Pytorch running error: RuntimeError: cuDNN error: CUDNN_STATUS_INTERNAL_ERROR

Solution:

Add to the code:

Torch.cuda.set_device (0) training RNN Network loss appears Nan solution

(1)。 The cause of gradient explosion can be solved by gradient adjudication.

GRAD_CLIP = 5loss.backward () torch.nn.utils.clip_grad_norm_ (model.parameters (), GRAD_CLIP) optimizer.step ()

(2) need to be used in testModel and evaluate

With torch.no_grad ():

(3) lower the learning rate.

RuntimeError: Expected object of device type cuda but got device type cpu for argument # 1 'self' in call to _ th_addmm

Cuda () conversion is required in three locations in the code:

Whether the model is put on CUDA model = model.to (device)

Whether the input data is put on CUDA data = data.to (device)

Whether the newly created tensor inside the model is put on CUDA p = torch.tensor ([1]) .to (device)

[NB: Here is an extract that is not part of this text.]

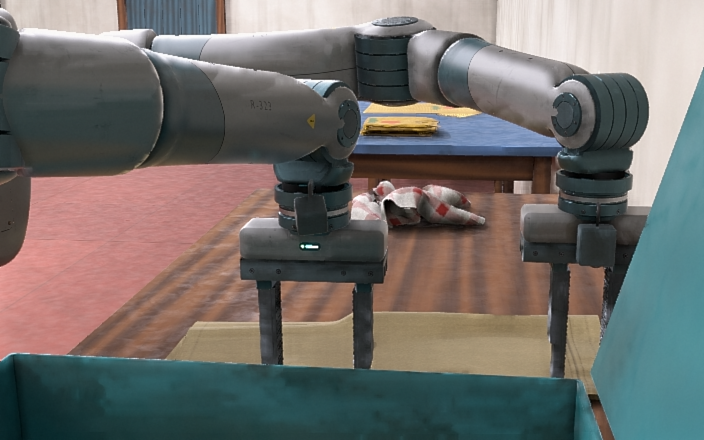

Model = model.to (device) in the first article is only valid for functions instantiated in _ _ init__ () in model, and model will not be placed in cuda if instantiated in forward and used directly.

Here is an error code:

Import torchimport torch.nn as nndata = torch.rand (1,10). Cuda () class TestMoule (nn.Module): def _ _ init__ (self): super (TestMoule, self). _ init__ () # self.linear = torch.nn.Linear (10,2) def forward (self, x): # return self.linear (x) return torch.nn.Linear (10) 2) (x) model = TestMoule () model = model.cuda () print (model (data)) RuntimeError: CUDA error: an illegal memory access was encountered

One of the above problems occurs when functions under some nn modules pass data of type gpu, as shown in the error code:

Import torchdata = torch.randn (1,10). Cuda () layernorm = torch.nn.LayerNorm (10) # layernorm = torch.nn.LayerNorm (10). Cuda () re_data = layernorm (data) print (re_data) RuntimeError: CUDA error: device-side assert triggered

The category target of the classification does not correspond to the value of the model output softmax one by one, such as the three classification problems:

Targets is a value of 1-3, but softmax calculates a value of 0-2, thus prompting the above error.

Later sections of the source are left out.